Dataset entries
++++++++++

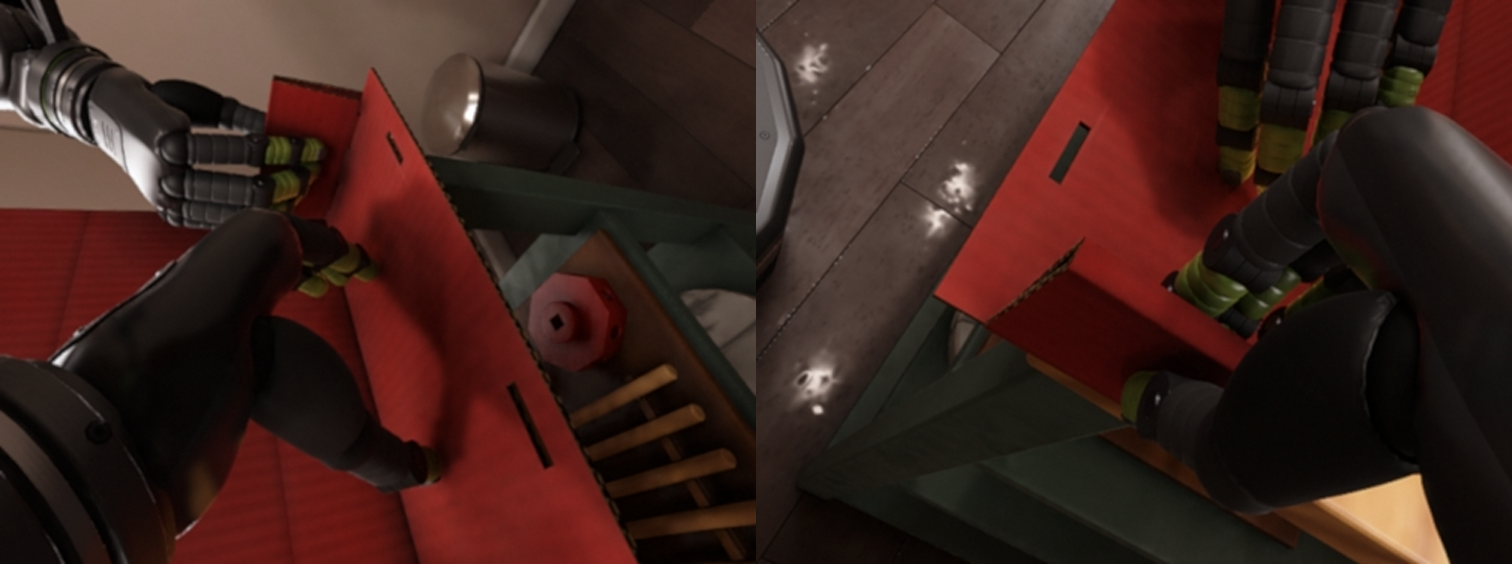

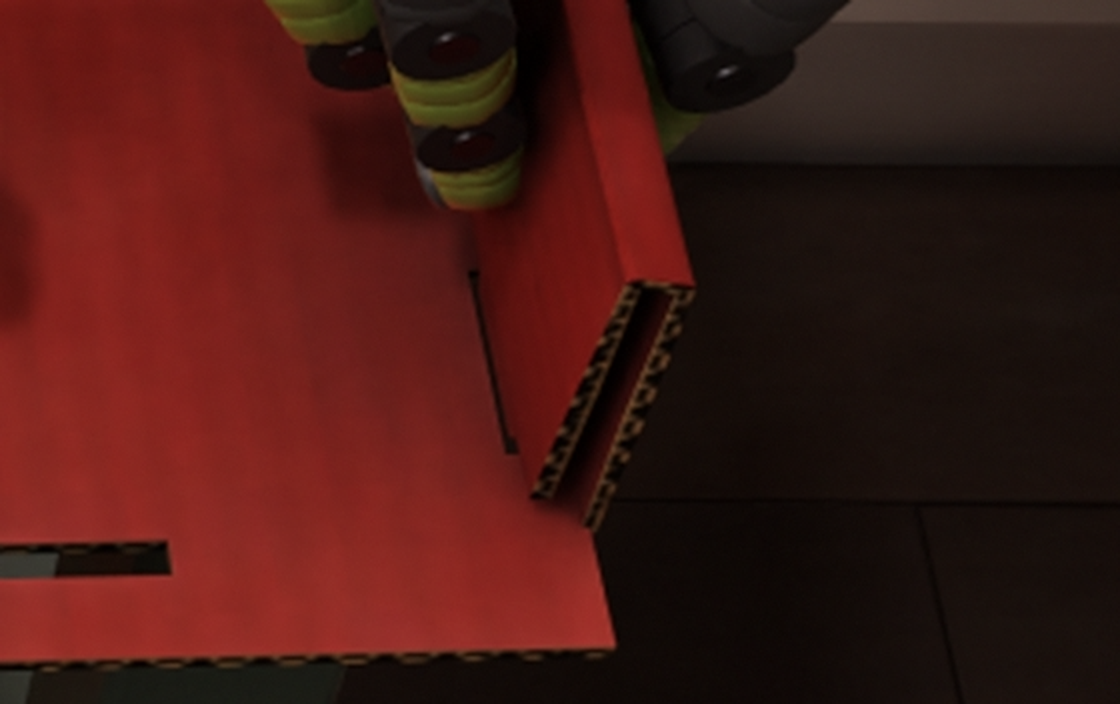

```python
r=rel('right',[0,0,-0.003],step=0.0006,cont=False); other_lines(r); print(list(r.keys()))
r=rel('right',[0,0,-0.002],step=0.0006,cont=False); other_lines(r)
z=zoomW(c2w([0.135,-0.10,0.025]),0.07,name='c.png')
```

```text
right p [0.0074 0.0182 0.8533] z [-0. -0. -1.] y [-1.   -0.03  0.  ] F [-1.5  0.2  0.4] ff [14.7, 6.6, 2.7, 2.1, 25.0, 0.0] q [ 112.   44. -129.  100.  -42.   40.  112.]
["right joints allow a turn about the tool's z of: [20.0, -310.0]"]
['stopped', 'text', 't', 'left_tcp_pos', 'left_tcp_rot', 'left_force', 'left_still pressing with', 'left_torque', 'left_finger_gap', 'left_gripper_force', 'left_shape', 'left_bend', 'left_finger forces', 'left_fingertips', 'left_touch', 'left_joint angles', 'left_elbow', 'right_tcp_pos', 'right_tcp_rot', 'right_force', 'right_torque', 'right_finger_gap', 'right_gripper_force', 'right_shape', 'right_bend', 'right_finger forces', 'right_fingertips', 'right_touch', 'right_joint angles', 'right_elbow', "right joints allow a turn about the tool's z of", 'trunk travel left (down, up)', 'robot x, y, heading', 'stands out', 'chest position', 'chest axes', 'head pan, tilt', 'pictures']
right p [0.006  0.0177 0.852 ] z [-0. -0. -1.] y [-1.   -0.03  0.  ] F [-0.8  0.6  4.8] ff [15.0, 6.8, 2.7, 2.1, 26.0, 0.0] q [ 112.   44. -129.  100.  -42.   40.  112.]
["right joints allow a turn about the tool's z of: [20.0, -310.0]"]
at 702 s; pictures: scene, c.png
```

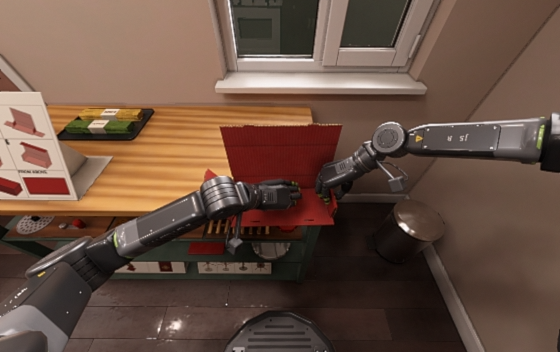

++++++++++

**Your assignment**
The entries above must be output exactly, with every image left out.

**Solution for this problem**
```python
r=rel('right',[0,0,-0.003],step=0.0006,cont=False); other_lines(r); print(list(r.keys()))
r=rel('right',[0,0,-0.002],step=0.0006,cont=False); other_lines(r)
z=zoomW(c2w([0.135,-0.10,0.025]),0.07,name='c.png')
```

```text
right p [0.0074 0.0182 0.8533] z [-0. -0. -1.] y [-1.   -0.03  0.  ] F [-1.5  0.2  0.4] ff [14.7, 6.6, 2.7, 2.1, 25.0, 0.0] q [ 112.   44. -129.  100.  -42.   40.  112.]
["right joints allow a turn about the tool's z of: [20.0, -310.0]"]
['stopped', 'text', 't', 'left_tcp_pos', 'left_tcp_rot', 'left_force', 'left_still pressing with', 'left_torque', 'left_finger_gap', 'left_gripper_force', 'left_shape', 'left_bend', 'left_finger forces', 'left_fingertips', 'left_touch', 'left_joint angles', 'left_elbow', 'right_tcp_pos', 'right_tcp_rot', 'right_force', 'right_torque', 'right_finger_gap', 'right_gripper_force', 'right_shape', 'right_bend', 'right_finger forces', 'right_fingertips', 'right_touch', 'right_joint angles', 'right_elbow', "right joints allow a turn about the tool's z of", 'trunk travel left (down, up)', 'robot x, y, heading', 'stands out', 'chest position', 'chest axes', 'head pan, tilt', 'pictures']
right p [0.006  0.0177 0.852 ] z [-0. -0. -1.] y [-1.   -0.03  0.  ] F [-0.8  0.6  4.8] ff [15.0, 6.8, 2.7, 2.1, 26.0, 0.0] q [ 112.   44. -129.  100.  -42.   40.  112.]
["right joints allow a turn about the tool's z of: [20.0, -310.0]"]
at 702 s; pictures: scene, c.png
```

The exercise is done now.